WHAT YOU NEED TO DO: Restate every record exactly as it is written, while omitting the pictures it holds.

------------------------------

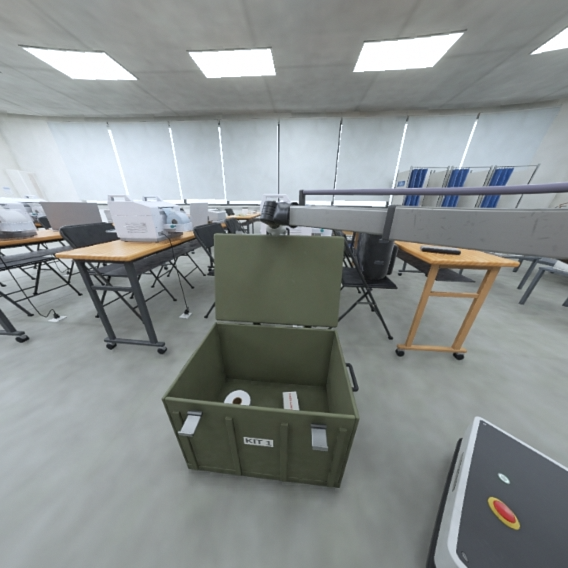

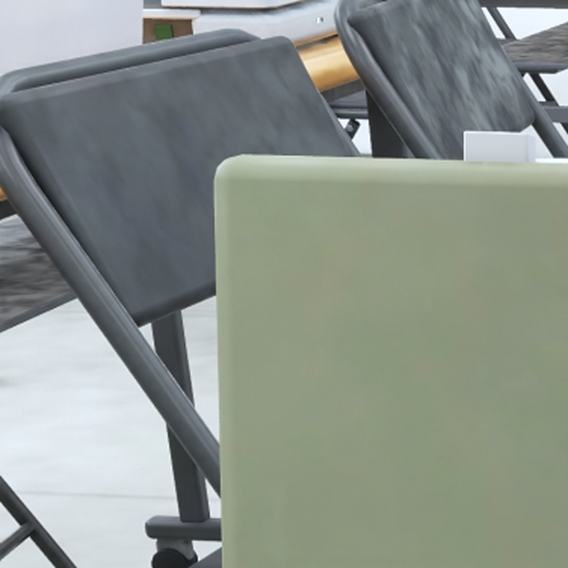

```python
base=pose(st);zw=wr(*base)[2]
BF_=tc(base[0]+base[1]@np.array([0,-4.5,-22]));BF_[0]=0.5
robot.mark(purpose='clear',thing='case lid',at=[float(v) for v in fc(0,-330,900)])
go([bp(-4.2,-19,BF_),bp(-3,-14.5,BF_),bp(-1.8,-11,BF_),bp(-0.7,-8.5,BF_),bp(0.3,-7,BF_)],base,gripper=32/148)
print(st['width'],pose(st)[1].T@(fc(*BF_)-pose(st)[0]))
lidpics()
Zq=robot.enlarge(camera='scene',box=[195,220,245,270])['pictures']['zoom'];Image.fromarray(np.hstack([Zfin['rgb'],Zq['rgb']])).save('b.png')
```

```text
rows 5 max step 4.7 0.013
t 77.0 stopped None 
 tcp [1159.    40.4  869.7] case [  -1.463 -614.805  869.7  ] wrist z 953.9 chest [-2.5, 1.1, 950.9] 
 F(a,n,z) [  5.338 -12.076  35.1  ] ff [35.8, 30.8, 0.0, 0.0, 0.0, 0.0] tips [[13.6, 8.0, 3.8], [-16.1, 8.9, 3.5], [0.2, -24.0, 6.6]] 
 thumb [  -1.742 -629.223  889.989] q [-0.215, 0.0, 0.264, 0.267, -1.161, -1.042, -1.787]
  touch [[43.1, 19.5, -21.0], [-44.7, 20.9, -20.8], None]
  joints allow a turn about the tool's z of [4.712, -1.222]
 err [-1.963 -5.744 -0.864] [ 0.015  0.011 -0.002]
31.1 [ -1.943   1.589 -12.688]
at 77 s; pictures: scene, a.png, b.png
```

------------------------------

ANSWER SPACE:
```python
base=pose(st);zw=wr(*base)[2]
BF_=tc(base[0]+base[1]@np.array([0,-4.5,-22]));BF_[0]=0.5
robot.mark(purpose='clear',thing='case lid',at=[float(v) for v in fc(0,-330,900)])
go([bp(-4.2,-19,BF_),bp(-3,-14.5,BF_),bp(-1.8,-11,BF_),bp(-0.7,-8.5,BF_),bp(0.3,-7,BF_)],base,gripper=32/148)
print(st['width'],pose(st)[1].T@(fc(*BF_)-pose(st)[0]))
lidpics()
Zq=robot.enlarge(camera='scene',box=[195,220,245,270])['pictures']['zoom'];Image.fromarray(np.hstack([Zfin['rgb'],Zq['rgb']])).save('b.png')
```

```text
rows 5 max step 4.7 0.013
t 77.0 stopped None 
 tcp [1159.    40.4  869.7] case [  -1.463 -614.805  869.7  ] wrist z 953.9 chest [-2.5, 1.1, 950.9] 
 F(a,n,z) [  5.338 -12.076  35.1  ] ff [35.8, 30.8, 0.0, 0.0, 0.0, 0.0] tips [[13.6, 8.0, 3.8], [-16.1, 8.9, 3.5], [0.2, -24.0, 6.6]] 
 thumb [  -1.742 -629.223  889.989] q [-0.215, 0.0, 0.264, 0.267, -1.161, -1.042, -1.787]
  touch [[43.1, 19.5, -21.0], [-44.7, 20.9, -20.8], None]
  joints allow a turn about the tool's z of [4.712, -1.222]
 err [-1.963 -5.744 -0.864] [ 0.015  0.011 -0.002]
31.1 [ -1.943   1.589 -12.688]
at 77 s; pictures: scene, a.png, b.png
```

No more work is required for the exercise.